529 Account Strengths:

  • Investment earnings, generated within a 529 plan, grow tax-deferred; and the funds may be withdrawn tax-free to cover qualified educational expenses.

  • You can change the beneficiary on a 529 plan to any qualifying family member. Qualifying family members include the: spouse, child (biological, legally adopted, step, or foster), child’s descendant, sibling (including step), in-laws (mother, father, sister, brother), father or mother (including step), or ancestor of either, niece, nephew, or spouse thereof, or first cousin or spouse thereof.

  • Generally, 529 accounts are not an asset, owned by the student/beneficiary, but rather by the parent(s) or grandparent(s) that set up the account. The FAFSA process expects parents to contribute up to 5.64% of non-protected assets, whereas students are expected to contribute 20% of assets, owned by them personally.

  • Funds can be rolled from a 529 college savings account to an ABLE account.

  • There is no limit on annual contributions that can be made to a 529 plan, although contributions over the annual gift tax limit by any one person may generate tax issues.

  • A person can be the beneficiary of more than one 529 account.

529 Account Weaknesses:

  • In order to withdraw them tax-free, funds from a 529 plan must be used to pay qualified educational expenses. This can include any course at an accredited institution that can participate in the US Department of Education’s financial aid program, but it will not include things like the pre-vocational and vocational programs, offered by adult disability-service providers.

  • 529 plans require the account owner to request withdrawals, so the young person with a disability must work through an intermediary.

  • Any distributions from a 529 plan to a beneficiary receiving Supplemental Security Income or Medicaid, must be used for educational expenses, or they will be treated as a gift and hence, unearned income to the student with a disability.

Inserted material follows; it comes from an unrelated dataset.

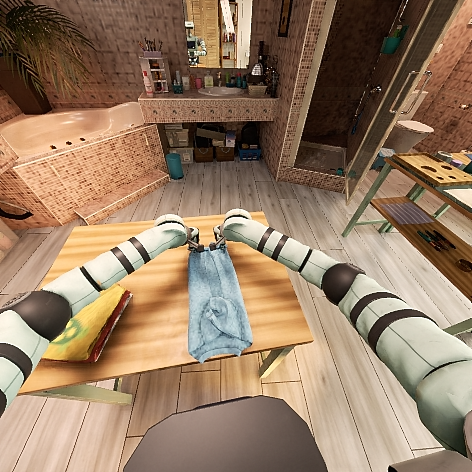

Moreover, if it is distributed for educational purposes, but held in the student’s personal account for more than nine months, it is then also considered a countable resource.

So, to answer the question of whether you should fund an ABLE account or a 529 plan for your child with a disability, you need to first answer questions about her/his young-adult and adult life. For example:

· An ABLE account may be appropriate, if it seems likely that your child will qualify for Supplemental Security Income(SSI) and need Medicaid-waiver funded services but will also have at least some capacity to manage her/his own money.

  • An ABLE account may be appropriate if you expect that your child will be able to work and

    • Will not spend most of her/his earnings and instead accumulate a balance that would undermine SSI and Medicaid eligibility.

    • May only work part-time and for that reason or for reasons of maintaining Medicaid eligibility may not be able to contribute to her/his employer’s 401(k). Hence, an ABLE account may be appropriate.

  • An ABLE account may be appropriate, if you expect your child to need assistance paying for food and shelter in her/his adult life.

  • A 529 College savings plan may be appropriate, if it becomes clear that your child both has the capacity for and would benefit from one of the many post-secondary academic and vocational programs for youth with disabilities, and the programs you favor are located at eligible educational institutions. This is particularly true if:

    • You are not sure that your child will continue to meet the Social Security definition of disability for adults and/or…

    • Your child has siblings or other family members, who will also require college funding.

My kids make use of each of their wheeled, propulsive items for various different purposes. Similarly, in some cases, it may be appropriate to have both a 529 college savings plan and a 529A ABLE account to benefit your child with a disability and grow assets for her/him in a tax-advantaged environment.